Failure rates (first year)
- Perfect use: Nulliparous:9% Parous:20%
- Typical use: Nulliparous:12% Parous:24%

Usage
- Reversibility: Immediate
- User reminders: ?

Advantages and disadvantages
- STI protection: No
- Benefits: May be inserted 12–24 hours before intercourse
- Risks: yeast infection, rarely toxic shock syndrome

= Contraceptive sponge =

Birth control device

The contraceptive sponge is a contraceptive which combines barrier and spermicidal methods to prevent conception. Sponges work in two ways. First, the sponge is inserted into the vagina, so it can cover the cervix and prevent any sperm from entering the uterus. Secondly, the sponge contains spermicide.

== Use ==
The sponges are inserted vaginally prior to intercourse and must be placed over the cervix to be effective. Sponges provide no protection from sexually transmitted infections. Sponges can provide contraception for multiple acts of intercourse over a 24-hour period, but cannot be reused beyond that time or once removed.
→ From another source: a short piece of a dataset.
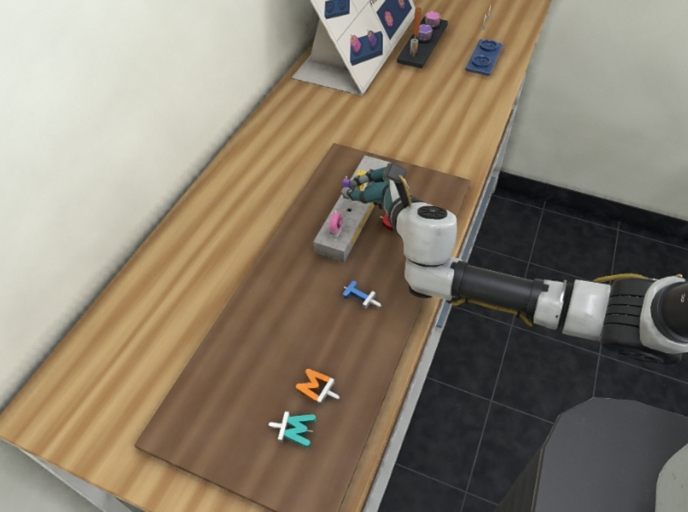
Sponges are a physical barrier, trapping sperm and preventing their passage through the cervix into the reproductive system. The spermicide is an important component of pregnancy prevention.

==Effectiveness==
The sponge’s effectiveness is 91% if used perfectly by women who have never given birth, and 80% if used perfectly by women who have given birth at least once. Since it is hard to use the sponge perfectly every time having vaginal sex, its real effectiveness can be lower, and it is advised to combine sponges with other birth control methods, like withdrawal of penis before ejaculation or condoms.

==Side effects==
People sensitive to Nonoxynol-9, an ingredient in the spermicide used in the sponge, may experience unpleasant irritation and may face increased risk of sexually transmitted infections. Sponge users may have a slightly higher risk of toxic shock syndrome.

==In popular culture==
Shortly after they were taken off the U.S. market, the sponge was featured in an episode of the sitcom Seinfeld titled "The Sponge". In the episode, Elaine Benes conserves her remaining sponges by choosing to not have intercourse unless she is certain her partner is "sponge-worthy".